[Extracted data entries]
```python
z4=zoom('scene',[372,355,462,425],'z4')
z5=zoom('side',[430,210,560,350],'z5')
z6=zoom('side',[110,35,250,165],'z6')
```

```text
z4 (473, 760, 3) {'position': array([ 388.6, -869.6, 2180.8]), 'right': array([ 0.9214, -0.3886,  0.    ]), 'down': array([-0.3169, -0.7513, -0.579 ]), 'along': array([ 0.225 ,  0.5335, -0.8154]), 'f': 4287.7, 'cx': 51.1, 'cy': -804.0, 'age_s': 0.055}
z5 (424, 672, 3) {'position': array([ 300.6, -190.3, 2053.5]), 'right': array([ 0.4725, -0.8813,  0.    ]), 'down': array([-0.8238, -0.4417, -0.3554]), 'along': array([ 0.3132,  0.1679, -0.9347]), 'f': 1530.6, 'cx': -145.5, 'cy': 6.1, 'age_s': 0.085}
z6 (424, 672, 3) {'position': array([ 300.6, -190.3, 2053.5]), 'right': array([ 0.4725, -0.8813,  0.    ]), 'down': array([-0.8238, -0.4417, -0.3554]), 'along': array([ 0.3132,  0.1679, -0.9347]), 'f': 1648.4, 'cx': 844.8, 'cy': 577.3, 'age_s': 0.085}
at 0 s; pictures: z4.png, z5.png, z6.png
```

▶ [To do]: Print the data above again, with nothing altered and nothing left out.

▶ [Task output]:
```python
z4=zoom('scene',[372,355,462,425],'z4')
z5=zoom('side',[430,210,560,350],'z5')
z6=zoom('side',[110,35,250,165],'z6')
```

```text
z4 (473, 760, 3) {'position': array([ 388.6, -869.6, 2180.8]), 'right': array([ 0.9214, -0.3886,  0.    ]), 'down': array([-0.3169, -0.7513, -0.579 ]), 'along': array([ 0.225 ,  0.5335, -0.8154]), 'f': 4287.7, 'cx': 51.1, 'cy': -804.0, 'age_s': 0.055}
z5 (424, 672, 3) {'position': array([ 300.6, -190.3, 2053.5]), 'right': array([ 0.4725, -0.8813,  0.    ]), 'down': array([-0.8238, -0.4417, -0.3554]), 'along': array([ 0.3132,  0.1679, -0.9347]), 'f': 1530.6, 'cx': -145.5, 'cy': 6.1, 'age_s': 0.085}
z6 (424, 672, 3) {'position': array([ 300.6, -190.3, 2053.5]), 'right': array([ 0.4725, -0.8813,  0.    ]), 'down': array([-0.8238, -0.4417, -0.3554]), 'along': array([ 0.3132,  0.1679, -0.9347]), 'f': 1648.4, 'cx': 844.8, 'cy': 577.3, 'age_s': 0.085}
at 0 s; pictures: z4.png, z5.png, z6.png
```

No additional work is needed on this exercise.